Разрешение

                "Явления, идущие из тонкого мира, не могут быть объяснены наукой в ее современном виде по причине разобщенности дисциплин, непризнавания энергетичского и эзотерического подходов. Доминирует - увы - традиция оценивать научные достижения по внешним параметрам, а не по внутреннему обогащению знаниями. Истинные качества познания подменяются погоней за обогащением..."

Схватки у Нади начались на рассвете. Резко и внезапно. Скорая, вызванная ею самой – больше некому, прибыла быстро. Надя только успела плеснуть на лицо водой из-под крана, платьишко, не глядя, на уже встревоженный живот натянуть и пакет, собранный заранее, положить в коридоре на стульчик. В перерывах между приступами она обдумывала, как сообщить о событии мужу в армию и маме, которую пока не стала оповещать по домашнему телефону - чтоб не тревожить заранее. Пока не родится новый человечек...
Дальше всё по конвейеру: врачебный осмотр на кресле, то и дело прерываемый её болевыми корчами, мытьё в душе пополам с горем и  помощью пожилой ворчливой санитарки, потом подъём на лифте в родзал. Теперь надо умудриться вставить ноги в длинные, до паха, бахилы, по-тюленьи неуклюже взгромоздиться на стол и дышать – часто-часто, как учили на курсах будущих мам. Схватки учащались, и Надя уже не могла думать ни о чем. С ней, точнее, над ней работали двое – высокая худощавая врач средних лет и вторая – совсем молодая и картинно-симпатичная акушерка.
Они почти не разговаривали, только звякали чем-то. Роженицей больше занималась акушерка, а высокая наблюдала. Наде давались команды, как пилоту в космосе: упрись сильней, тужься, дыши, всё идет нормально...
Надя всё время смотрела на красивые, чуть подведённые глаза акушерочки, и от этого было спокойнее. И она, как отличница по жизни, очень старалась не расстроить тех, кто ей помогал. Даже несмотря на страх нарастающей боли, разрывающей её тело на части.
А потом что-то пошло не так. Большие глаза над маской стали еще больше, в них появилась тревога. Но Наде стало плохо их видно – пелена закрыла весь обзор, и в уши будто вложили ватные тампоны. Последнее, что она ещё смогла услыхать в своём космическом пространстве, это новые голоса: еще один женский и – мужской, он энергично спрашивал, какое давление и сколько часов длятся схватки. Кто-то ответил: шесть…
,,,,,,,
Надя  шла по узкой тропинке между высоких гор, поросших плющом, диким виноградом с разноцветными листьями и меж них – заплатами тёмно-зеленого бархатного мха. Она с удивлением чувствовала, что нет никаких болей. Странно. Дорожка ведёт  наверх, светит солнце и кто-то ждёт Надю там, еще выше. Надо идти, причем побыстрее!
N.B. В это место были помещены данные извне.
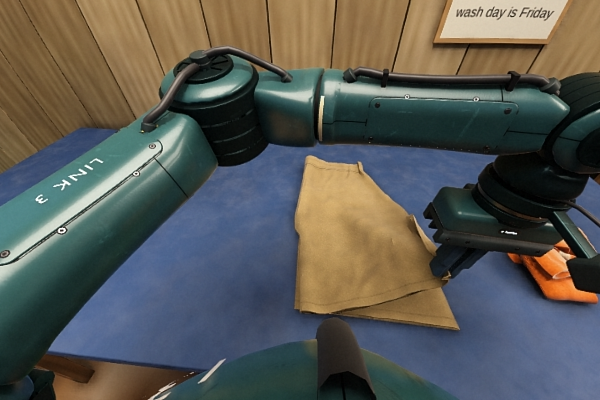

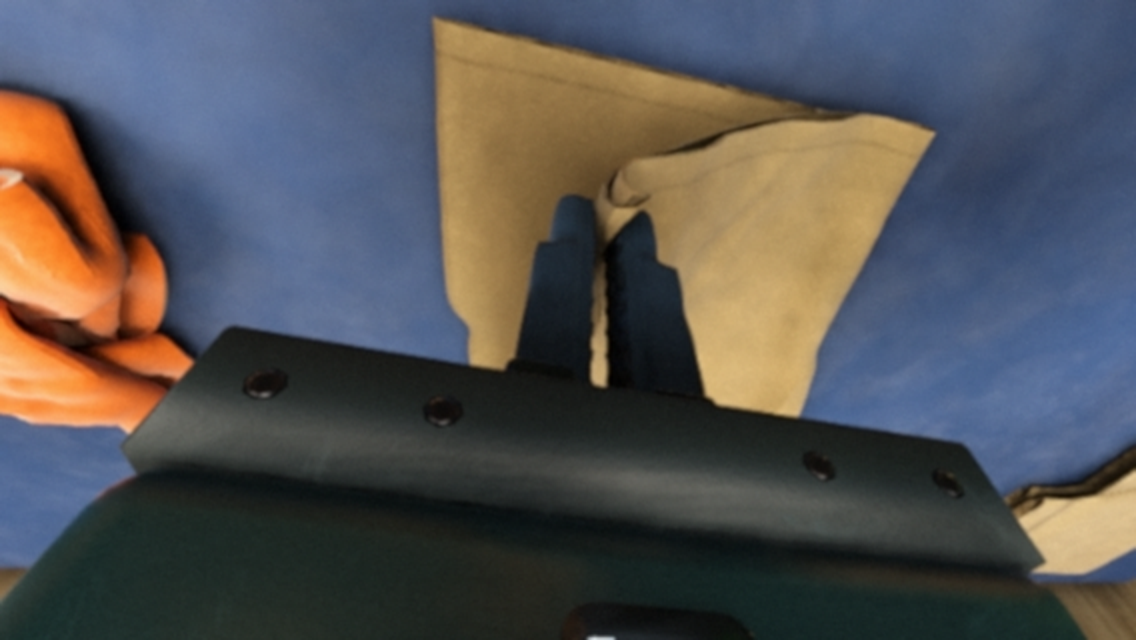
Хотя не так это легко и приятно: становится нестерпимо жарко, хочется пить, и ноги босые, то и дело наступают на острые камешки или палки… Ой, мамочки…
Через какое-то, довольно долгое время, когда горы почти придвигаются друг к другу, и ветви кустарника уже не дают путнице пройти, больно царапая лицо и плечи, она слышит звуки. Они напоминают стуки каких-то посудин. Кажется, пришла. И вправду: впереди хижина – чьё-то жильё. Надя остановливается, переводя дух. Из дверей хижины появляется стройная женщина в черном платье, голову ее по самые брови покрывает платок, тоже тёмный. Строгая – думает Надя. Горянка держит в руках поднос с лепешками. А, перед входом в жилище – печка, вкопанная прямо в землю. Кажется, она называется тандыр… Жгучий взор женщины пронизывает  Надю насквозь. «Знаю, зачем пришла» – говорит этот взгляд. И – оценивает. По каким-то своим меркам. Где-то шумит водопад… Нет, не нравлюсь я этой горянке – понимает Надя. И правильно…
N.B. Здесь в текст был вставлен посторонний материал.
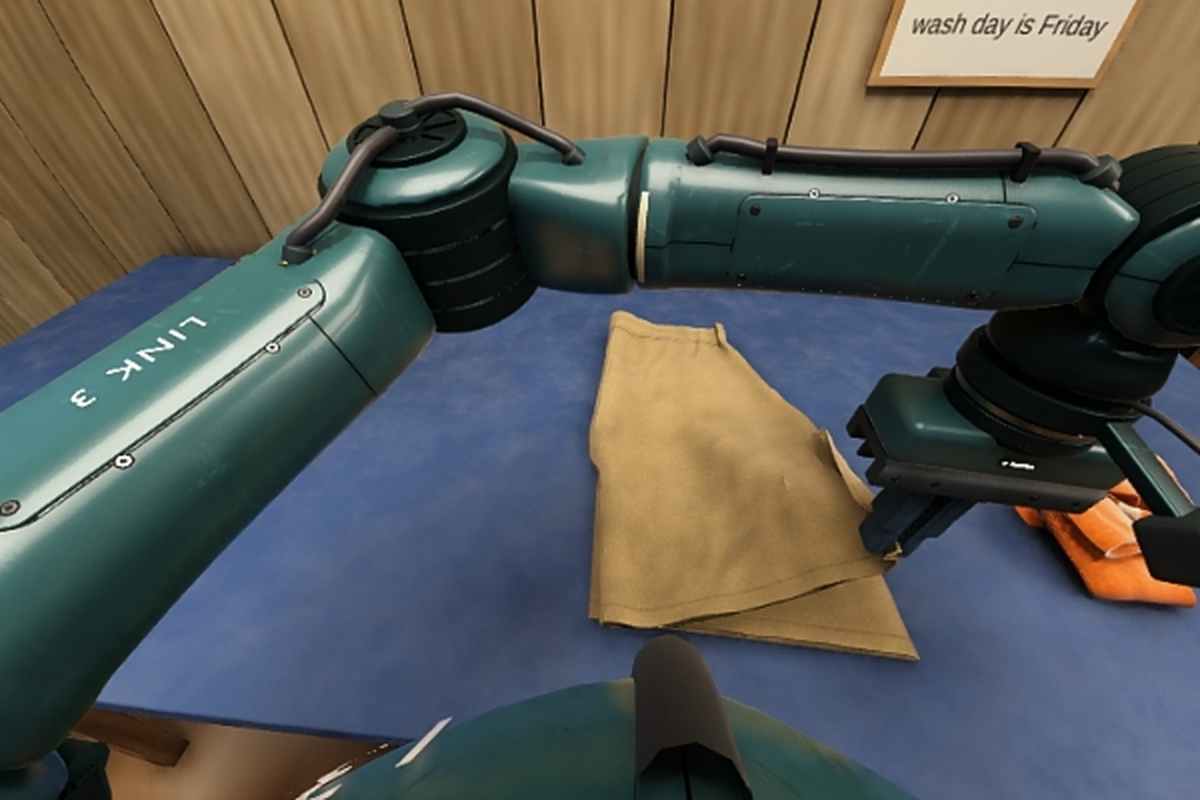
Но руки женщины уже протягивают гостье поднос: возьми. Надя выдыхает: проверка пройдена.  Взяв еще теплую лепёшку, она поблагодарила молчаливую женщину – тоже молча. И та указывает рукой куда-то вправо. При этом широкий рукав платья вздымается крылом неведомой и могучей птицы.
Это придаёт уставшей Наде сил, и она идёт туда, куда устремлён кончик большого крыла.
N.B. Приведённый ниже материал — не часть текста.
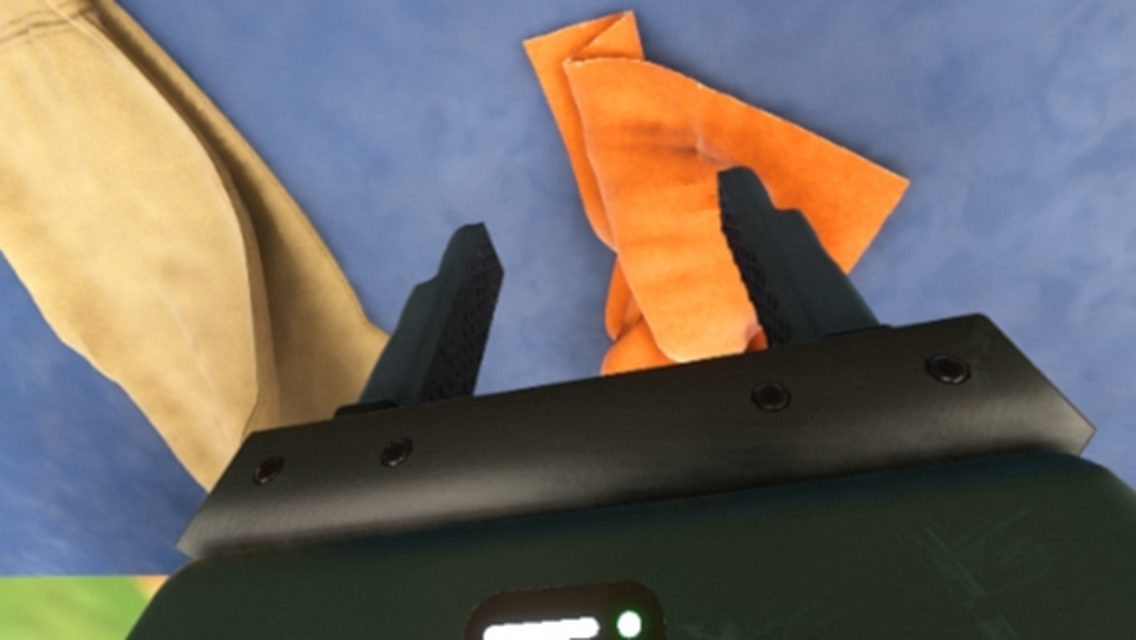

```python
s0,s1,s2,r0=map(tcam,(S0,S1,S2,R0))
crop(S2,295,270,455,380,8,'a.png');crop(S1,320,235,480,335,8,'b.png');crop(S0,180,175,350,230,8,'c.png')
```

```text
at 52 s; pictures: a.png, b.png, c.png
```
Теперь она ступает по заливному лугу, упругому и влажному – то ли от обильной росы, то ли от дождей. И ее по-прежнему босые ноги впитывают эту приятную влагу, как и ее молодая грудь – сыроватый, глубокий воздух. Туманные окрестности с редкими рощицами уходят в бесконечность, и как отыскивается дорога среди этой бескрайней равнины, Надя не понимает сама. Но идёт упорно, движимая безямянной силой. Опять бьётся где-то внутри, под сердцем: Надо идти! Надо! И она идёт, стараясь прибавить шаг. Времени мало – знает она.
По мере пути становится холоднее, и ноги уже зябнут, а потом начинают неметь. Поля вокруг побелели. Первый снег – ахает Надя, - а я-то раздетая, в халатике больничном… Но жаловаться некому. Вперёд! Ходьба ведь согревает… Наконец, когда лёд стал пробираться прямо к ее тонким костям,  в сумраке близкого вечера завиднелся низкий ивовый плетень, а за ним – очертания деревянной избы. Шапка снега вместо крыши, два маленьких оконца, крыльцо из трех круглых мельничных жерновов, стёртых от времени. С трудом отодвинув калитку, Надя подходит, не решаясь вступить на это крыльцо, тем более, открыть дверь с кольцом вместо ручки. Но вскоре дверь издаёт скрип и приоткрывается изнутри. Разрешают – поняла Надя. С робостью вступает она в темные сенцы, пропахшие зерном, мышами, кислым молоком и еще чем-то смутно знакомым. Налево дверь – в горницу, слабо освещенную лампой (керосиновая?), в углу божница с рушниками, а на лавке сидит русая женщина в простой кофте без воротничка, но с мелкими пуговичками и длинными рукавами и в сборчатой юбке в пол. И смотрит она на вошедшую без всякого выражения. Перед женщиной – деревянное сооружение с вертикальными стойками и суровыми нитями поперёк. Прялка – догадалась Надя. Но пристальный взгляд хозяйки избы смущает её до прилива крови к щекам, он будто знает всё о Надиной жизни. А она не всегда была правильной… Ох, не всегда… Наконец, мучительная пауза прерывается. Русая с ровным пробором, голова хозяйки утвердительно наклоняется, затем она кивком указывает гостье на стол. На нём глиняная кружка с парным молоком.
- Бери, пей и ступай с Богом. Вдоль реки… – слышит Надя, испытывая облегчение и благодарность. И за то, что согрелась, и за хлеб,  и за что-то еще, гораздо более важное. Она неумело крестится: спасибо. 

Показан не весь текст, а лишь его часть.